Услышав такой приказ, Ань Дэхай обеспокоился.

— Почтенная, — прошептал он, — Сын неба велел мне ни на миг от вас не отходить.

Цыси рассердилась. Она топнула ногой, возмущенно застучала золотыми щитками по столу и затрясла головой так, что жемчужины на ее головном уборе задрожали. Ли Ляньинь, стоявший рядом и державший наготове веер и туалетный ящичек Цыси, увидел, что императрица рассердилась не на шутку. Будучи ее личным евнухом, он прекрасно знал, что предвещает ее гнев, и поэтому схватил Ань Дэхая за рукав. — Старший брат, сделай, как она хочет, — зашептал он. — Почему бы вам не отдохнуть? А я останусь поблизости и буду наблюдать за ней.

Кому подчинился бы Ань Дэхай — императору или Цыси — неизвестно, но поскольку главный евнух быстро уставал и ему уже надоело стоять на ногах, он охотно воспользовался этим предлогом и удалился в другую комнату. Увидев, что он ушел, Цыси посчитала себя свободной от надзора: Ли Ляньинь был для нее не более чем мебелью. Цыси наконец спустилась со своего стула, подошла к дяде и поклонилась ему. Потом обняла мать, положила голову на ее плечо и заплакала.

— Ох, — прошептала она, — как же мне одиноко во дворце!

От такой жалобы все пришли в ужас, даже мать не знала, что сказать. Она лишь крепко прижала к себе дочь. И в этот долгий миг молчания Цыси поняла, что и родные, любимые люди ничем не могут ей помочь. Она гордо выпрямилась и, хотя глаза ее были еще влажными, громко позвала сестру.

— Подойди, сними с моей головы эту тяжесть.

Сестра подошла и сняла с Цыси головной убор, а Ли Ляньинь бережно положил его на стол. Наконец, родственники увидели, что, несмотря на императорские одежды и драгоценности, Цыси оставалась той же веселой девушкой, какой они ее помнили. Так началась их беседа. Женщины подошли ближе. Они гладили руки Цыси, рассматривали кольца и браслеты и восхищались ее красотой.

— А откуда ты берешь сливки? — Их снимают с молока ослиц.

— Твоя кожа белая и мягкая, — говорили они. — Чем ты ее натираешь?

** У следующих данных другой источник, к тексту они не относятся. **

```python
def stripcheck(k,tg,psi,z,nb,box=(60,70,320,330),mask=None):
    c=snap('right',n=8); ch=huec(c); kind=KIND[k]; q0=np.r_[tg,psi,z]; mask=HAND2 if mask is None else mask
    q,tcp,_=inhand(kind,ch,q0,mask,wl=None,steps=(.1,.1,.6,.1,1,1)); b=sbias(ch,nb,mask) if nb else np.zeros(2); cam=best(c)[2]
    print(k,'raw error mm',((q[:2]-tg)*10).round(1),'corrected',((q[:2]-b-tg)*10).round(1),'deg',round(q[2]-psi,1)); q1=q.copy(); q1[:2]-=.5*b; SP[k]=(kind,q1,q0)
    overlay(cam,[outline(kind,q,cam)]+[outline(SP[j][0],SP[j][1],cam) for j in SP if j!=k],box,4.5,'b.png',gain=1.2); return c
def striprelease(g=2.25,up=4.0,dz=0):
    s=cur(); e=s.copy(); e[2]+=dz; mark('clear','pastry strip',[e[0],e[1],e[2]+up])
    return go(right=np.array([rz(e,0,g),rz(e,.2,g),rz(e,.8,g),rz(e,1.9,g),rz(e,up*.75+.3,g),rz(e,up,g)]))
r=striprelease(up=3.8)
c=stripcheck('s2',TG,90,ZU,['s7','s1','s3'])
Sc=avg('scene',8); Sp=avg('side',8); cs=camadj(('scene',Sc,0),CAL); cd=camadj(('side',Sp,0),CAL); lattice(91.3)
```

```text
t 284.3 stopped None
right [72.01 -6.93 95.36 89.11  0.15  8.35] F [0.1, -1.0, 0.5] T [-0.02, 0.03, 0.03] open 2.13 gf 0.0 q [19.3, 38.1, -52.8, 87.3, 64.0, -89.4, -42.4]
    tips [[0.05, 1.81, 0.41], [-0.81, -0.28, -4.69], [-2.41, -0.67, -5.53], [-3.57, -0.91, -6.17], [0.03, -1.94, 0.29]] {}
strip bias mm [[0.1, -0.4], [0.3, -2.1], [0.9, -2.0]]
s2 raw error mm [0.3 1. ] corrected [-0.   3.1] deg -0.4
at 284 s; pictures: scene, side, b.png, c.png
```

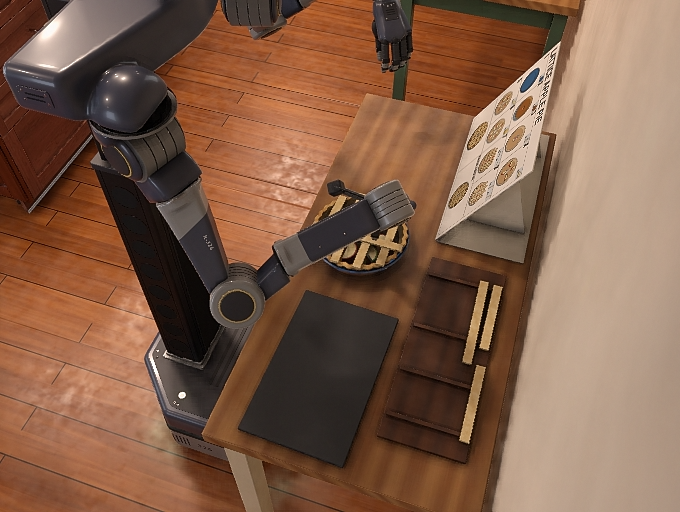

— Это мазь из Индии, — отвечала она, — ее делают из свежих сливок и тертых апельсиновых корок. Она даже лучше, чем наш бараний жир.

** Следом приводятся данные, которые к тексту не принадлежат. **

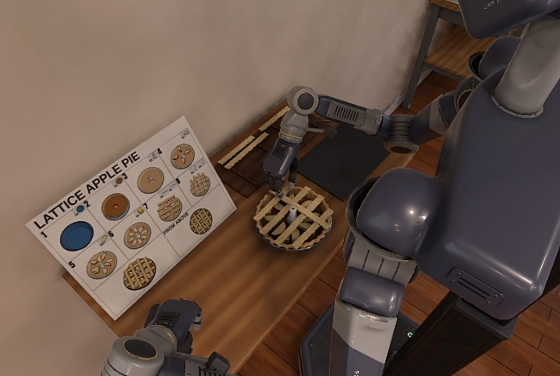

Им хотелось спросить о ее жизни в Запретном городе или о том, как с ней обращается император, или о наследнике, но они боялись обронить какое-нибудь слово, которое могло принести несчастье. Например, слово «желтый», будучи императорским, может показаться безобидным, однако оно входит в название «Желтые источники», означающее смерть, а смерть не должна упоминаться рядом с Сыном неба или наследником. Но Цыси не могла скрыть материнской радости и, заметив, что никто не решается заговорить о ее ребенке, начала сама:

— Мне очень хотелось принести и показать вам сына, но когда я спросила у своего высочайшего господина, он сказал, что этого делать нельзя. Иначе ребенку может навредить ветер, тень или какой-нибудь злой дух. Но уверяю вас, мама, мой малыш вас восхитил бы. И раз я не могу принести его сюда, вы должны прийти его навестить. У него вот такие глаза, — Цыси изобразила большими и указательными пальцами два круга. — Он толстый-претолстый, и его тельце так хорошо пахнет! Ему всегда хочется есть, а зубки у него белее, чем эти жемчужины. И говорю вам, он никогда не плачет. И хотя он еще очень мал, но уже пытается стоять на ножках — эти два столбика уже держат его крепкое тельце…

— Замолчи! — закричала ей мать. — Замолчи, замолчи, безрассудная! Что, если боги услышат тебя? Разве они не захотят уничтожить такого славного ребенка?

Мать оглядела комнату и прокричала:

— Неправда все, о чем ты говоришь! Я слышала, что твой сын слабый, худой и… и…

Цыси рассмеялась и ладонью закрыла матери рот.

— Я не боюсь!

— Не смей так говорить, — упорствовала мать.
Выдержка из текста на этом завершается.